By
DPA
Translated by
Roberta HERRERA
Published
Jul 17, 2024
Following its third-quarter results, Douglas has revised its outlook upwards for the fiscal year 2023/24, now anticipating revenue growth of about 8.5%, up from the previously forecasted 7%.
Following its third-quarter results, the perfume retailer Douglas has revised its outlook upwards for the fiscal year 2023/24, now anticipating revenue growth of about 8.5%, up from the previously forecasted 7%.
Additionally, the company, listed on the SDax index of secondary stocks, is on track to achieve its projected medium-term earnings before interest, taxes, depreciation, and amortization (EBITDA) margin of 18.5%. Last year, this figure was at 17.7%.
Since its IPO in March, the company’s stock has experienced significant volatility but this morning showed signs of stabilization, climbing 5.8% to €18.32.
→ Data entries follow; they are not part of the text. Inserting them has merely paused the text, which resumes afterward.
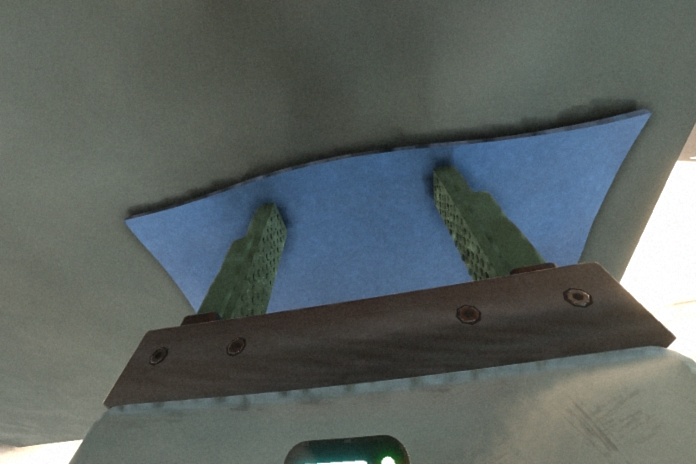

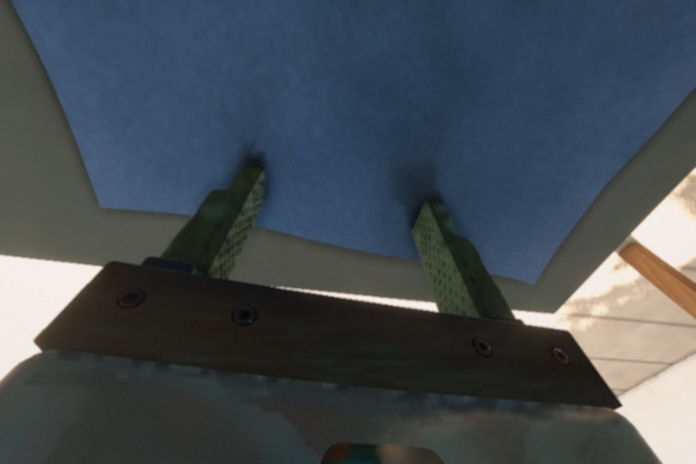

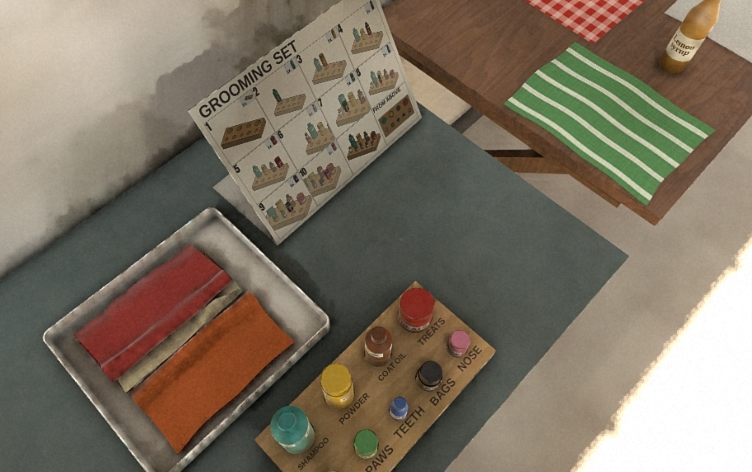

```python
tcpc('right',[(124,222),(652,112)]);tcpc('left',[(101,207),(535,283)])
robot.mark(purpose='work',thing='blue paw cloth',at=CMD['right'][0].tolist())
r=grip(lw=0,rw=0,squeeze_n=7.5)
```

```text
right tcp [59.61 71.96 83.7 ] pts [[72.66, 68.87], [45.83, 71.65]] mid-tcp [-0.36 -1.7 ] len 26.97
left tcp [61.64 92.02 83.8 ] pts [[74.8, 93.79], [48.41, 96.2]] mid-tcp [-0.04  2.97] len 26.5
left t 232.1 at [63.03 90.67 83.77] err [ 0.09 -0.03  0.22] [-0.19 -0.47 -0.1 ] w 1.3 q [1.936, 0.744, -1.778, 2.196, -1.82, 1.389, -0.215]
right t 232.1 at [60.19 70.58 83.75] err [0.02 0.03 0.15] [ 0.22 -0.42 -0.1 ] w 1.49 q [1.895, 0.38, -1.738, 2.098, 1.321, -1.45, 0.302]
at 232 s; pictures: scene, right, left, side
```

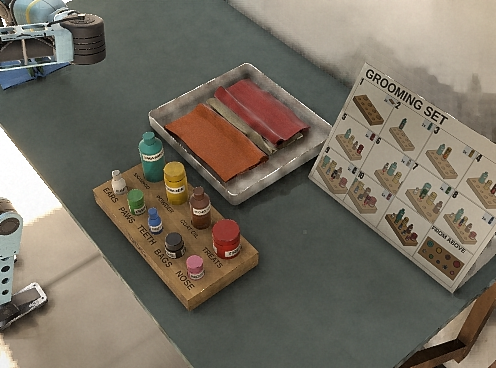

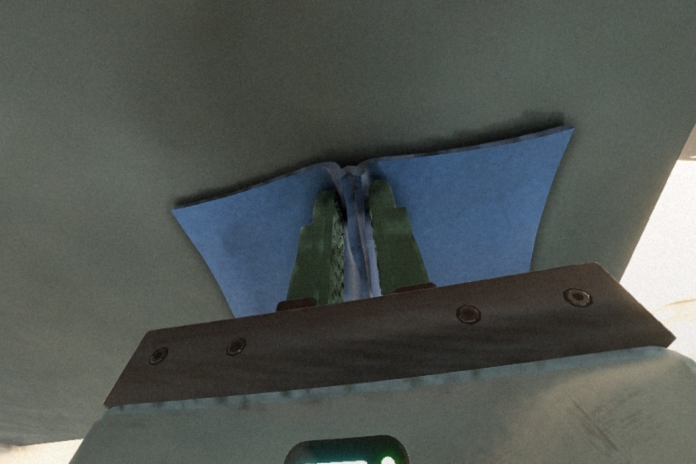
Revenue for the group rose by 7.3% during the quarter from April to June, with both in-store and online sales contributing equally to this growth. For the three-quarters of the year, growth stood at 8.7%, translating to a revenue of €3.5 billion. Full financial results will be published on August 14.
Douglas is also increasingly focusing on its core business of high-end cosmetics. On July 16, the company signed an agreement to sell its online pharmacy, Disapo, to MYA Health. The deal is expected to close by the end of July, which Douglas hopes will enhance its profitability.